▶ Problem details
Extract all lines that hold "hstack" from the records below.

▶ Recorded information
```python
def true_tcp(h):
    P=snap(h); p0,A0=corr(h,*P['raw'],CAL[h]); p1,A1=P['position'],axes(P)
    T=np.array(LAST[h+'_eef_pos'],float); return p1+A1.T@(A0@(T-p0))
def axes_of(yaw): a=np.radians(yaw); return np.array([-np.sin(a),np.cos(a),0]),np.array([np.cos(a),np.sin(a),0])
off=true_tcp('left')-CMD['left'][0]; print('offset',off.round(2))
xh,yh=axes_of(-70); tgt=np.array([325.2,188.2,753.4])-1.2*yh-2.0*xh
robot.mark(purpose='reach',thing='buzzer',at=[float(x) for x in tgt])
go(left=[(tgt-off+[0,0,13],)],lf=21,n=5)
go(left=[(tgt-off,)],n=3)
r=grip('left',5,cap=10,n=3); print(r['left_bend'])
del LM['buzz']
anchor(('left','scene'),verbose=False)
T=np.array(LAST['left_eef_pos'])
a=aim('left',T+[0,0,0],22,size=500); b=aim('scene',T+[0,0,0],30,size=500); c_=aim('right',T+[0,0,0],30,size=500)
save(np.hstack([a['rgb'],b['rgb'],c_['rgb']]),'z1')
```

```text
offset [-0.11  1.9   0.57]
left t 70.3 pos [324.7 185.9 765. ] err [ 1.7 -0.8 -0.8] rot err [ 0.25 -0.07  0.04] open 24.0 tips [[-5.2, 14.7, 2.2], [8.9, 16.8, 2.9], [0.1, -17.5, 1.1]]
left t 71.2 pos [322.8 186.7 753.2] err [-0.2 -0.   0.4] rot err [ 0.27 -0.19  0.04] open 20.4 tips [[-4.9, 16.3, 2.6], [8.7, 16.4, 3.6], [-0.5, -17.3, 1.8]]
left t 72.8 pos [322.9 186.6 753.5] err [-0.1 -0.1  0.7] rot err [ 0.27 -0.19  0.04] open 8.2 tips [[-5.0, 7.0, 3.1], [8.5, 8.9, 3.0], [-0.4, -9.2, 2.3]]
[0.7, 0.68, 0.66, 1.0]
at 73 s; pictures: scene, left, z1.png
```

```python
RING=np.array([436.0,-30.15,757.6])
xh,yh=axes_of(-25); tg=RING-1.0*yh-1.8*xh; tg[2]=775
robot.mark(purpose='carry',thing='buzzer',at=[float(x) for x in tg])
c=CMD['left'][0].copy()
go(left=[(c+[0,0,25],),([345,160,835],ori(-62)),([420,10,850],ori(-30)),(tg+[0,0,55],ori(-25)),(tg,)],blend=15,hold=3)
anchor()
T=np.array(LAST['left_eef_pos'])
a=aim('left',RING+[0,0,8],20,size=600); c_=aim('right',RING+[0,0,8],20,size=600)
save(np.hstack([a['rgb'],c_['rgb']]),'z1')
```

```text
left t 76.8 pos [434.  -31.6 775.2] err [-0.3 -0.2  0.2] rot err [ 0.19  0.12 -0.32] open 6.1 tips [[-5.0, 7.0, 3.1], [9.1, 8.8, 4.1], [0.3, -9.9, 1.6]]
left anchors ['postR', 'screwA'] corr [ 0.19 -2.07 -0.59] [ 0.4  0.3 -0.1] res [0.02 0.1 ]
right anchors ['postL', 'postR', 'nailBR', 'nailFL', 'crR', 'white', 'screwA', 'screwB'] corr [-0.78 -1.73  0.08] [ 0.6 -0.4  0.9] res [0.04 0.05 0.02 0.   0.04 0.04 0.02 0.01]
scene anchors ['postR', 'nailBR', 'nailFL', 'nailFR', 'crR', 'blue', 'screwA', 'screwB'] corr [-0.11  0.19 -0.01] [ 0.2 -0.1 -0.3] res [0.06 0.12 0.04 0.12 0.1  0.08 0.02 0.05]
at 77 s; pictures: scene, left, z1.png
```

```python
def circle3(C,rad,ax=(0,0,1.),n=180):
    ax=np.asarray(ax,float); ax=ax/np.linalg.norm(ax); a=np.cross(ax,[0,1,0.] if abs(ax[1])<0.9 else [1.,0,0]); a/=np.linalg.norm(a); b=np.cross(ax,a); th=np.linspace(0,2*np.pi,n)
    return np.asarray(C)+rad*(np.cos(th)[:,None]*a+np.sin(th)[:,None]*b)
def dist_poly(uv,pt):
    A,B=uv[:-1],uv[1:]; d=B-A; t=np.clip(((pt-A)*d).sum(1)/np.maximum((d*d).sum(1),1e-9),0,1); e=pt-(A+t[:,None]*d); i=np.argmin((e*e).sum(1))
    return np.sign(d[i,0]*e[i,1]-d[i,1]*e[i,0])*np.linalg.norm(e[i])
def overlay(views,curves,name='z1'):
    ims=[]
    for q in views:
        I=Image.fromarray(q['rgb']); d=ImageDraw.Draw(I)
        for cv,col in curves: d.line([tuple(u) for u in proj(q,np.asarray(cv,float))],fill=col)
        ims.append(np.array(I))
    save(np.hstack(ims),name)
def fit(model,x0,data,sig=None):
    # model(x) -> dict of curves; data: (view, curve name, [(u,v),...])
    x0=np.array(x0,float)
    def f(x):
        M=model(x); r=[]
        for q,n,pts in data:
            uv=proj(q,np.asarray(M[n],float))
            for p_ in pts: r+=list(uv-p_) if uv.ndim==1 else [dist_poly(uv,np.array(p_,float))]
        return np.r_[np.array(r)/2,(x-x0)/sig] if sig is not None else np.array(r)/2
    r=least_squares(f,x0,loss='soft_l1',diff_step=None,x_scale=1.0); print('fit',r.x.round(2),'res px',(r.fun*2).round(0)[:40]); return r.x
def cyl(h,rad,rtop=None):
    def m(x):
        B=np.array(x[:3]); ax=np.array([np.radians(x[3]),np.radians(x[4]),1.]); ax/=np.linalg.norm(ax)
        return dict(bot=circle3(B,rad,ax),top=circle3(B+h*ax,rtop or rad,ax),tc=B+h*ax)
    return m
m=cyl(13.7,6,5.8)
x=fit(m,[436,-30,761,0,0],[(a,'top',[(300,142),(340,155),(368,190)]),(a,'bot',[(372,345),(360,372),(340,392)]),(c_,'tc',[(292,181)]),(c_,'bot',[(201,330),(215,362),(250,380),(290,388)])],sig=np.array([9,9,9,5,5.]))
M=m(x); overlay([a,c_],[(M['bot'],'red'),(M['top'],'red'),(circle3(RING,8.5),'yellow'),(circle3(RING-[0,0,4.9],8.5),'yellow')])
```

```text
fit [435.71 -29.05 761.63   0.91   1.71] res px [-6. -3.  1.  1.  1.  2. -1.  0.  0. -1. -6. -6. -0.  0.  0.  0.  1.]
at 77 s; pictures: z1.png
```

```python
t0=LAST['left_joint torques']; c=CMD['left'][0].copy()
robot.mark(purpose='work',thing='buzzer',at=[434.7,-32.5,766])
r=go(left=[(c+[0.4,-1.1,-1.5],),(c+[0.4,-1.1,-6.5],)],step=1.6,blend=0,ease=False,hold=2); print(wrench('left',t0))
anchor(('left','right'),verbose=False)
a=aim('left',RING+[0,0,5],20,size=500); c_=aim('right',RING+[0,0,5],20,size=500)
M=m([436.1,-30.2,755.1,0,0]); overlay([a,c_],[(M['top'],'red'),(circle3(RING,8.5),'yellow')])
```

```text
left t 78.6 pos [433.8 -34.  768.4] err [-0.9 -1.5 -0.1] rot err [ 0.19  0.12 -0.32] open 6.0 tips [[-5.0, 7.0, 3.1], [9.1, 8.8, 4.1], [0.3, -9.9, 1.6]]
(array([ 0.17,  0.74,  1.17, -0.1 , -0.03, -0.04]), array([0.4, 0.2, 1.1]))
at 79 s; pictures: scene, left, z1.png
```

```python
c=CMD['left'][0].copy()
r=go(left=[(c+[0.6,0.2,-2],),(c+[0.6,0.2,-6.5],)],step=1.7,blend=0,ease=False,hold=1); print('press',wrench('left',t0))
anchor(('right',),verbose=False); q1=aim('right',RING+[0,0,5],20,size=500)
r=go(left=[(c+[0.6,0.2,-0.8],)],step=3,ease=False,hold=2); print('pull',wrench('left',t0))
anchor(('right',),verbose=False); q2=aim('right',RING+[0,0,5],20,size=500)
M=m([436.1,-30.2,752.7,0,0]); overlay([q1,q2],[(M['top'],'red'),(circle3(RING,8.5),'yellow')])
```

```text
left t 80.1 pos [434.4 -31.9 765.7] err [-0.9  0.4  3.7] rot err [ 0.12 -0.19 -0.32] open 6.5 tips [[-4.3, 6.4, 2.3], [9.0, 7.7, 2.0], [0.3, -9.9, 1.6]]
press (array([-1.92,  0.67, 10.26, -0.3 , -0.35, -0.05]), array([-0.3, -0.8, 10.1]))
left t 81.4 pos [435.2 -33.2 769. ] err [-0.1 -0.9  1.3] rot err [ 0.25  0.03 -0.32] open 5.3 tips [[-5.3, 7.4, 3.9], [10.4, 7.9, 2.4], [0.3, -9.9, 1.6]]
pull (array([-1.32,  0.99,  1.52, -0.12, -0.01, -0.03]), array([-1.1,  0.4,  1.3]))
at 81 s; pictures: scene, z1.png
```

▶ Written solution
save(np.hstack([a['rgb'],b['rgb'],c_['rgb']]),'z1')
save(np.hstack([a['rgb'],c_['rgb']]),'z1')
    save(np.hstack(ims),name)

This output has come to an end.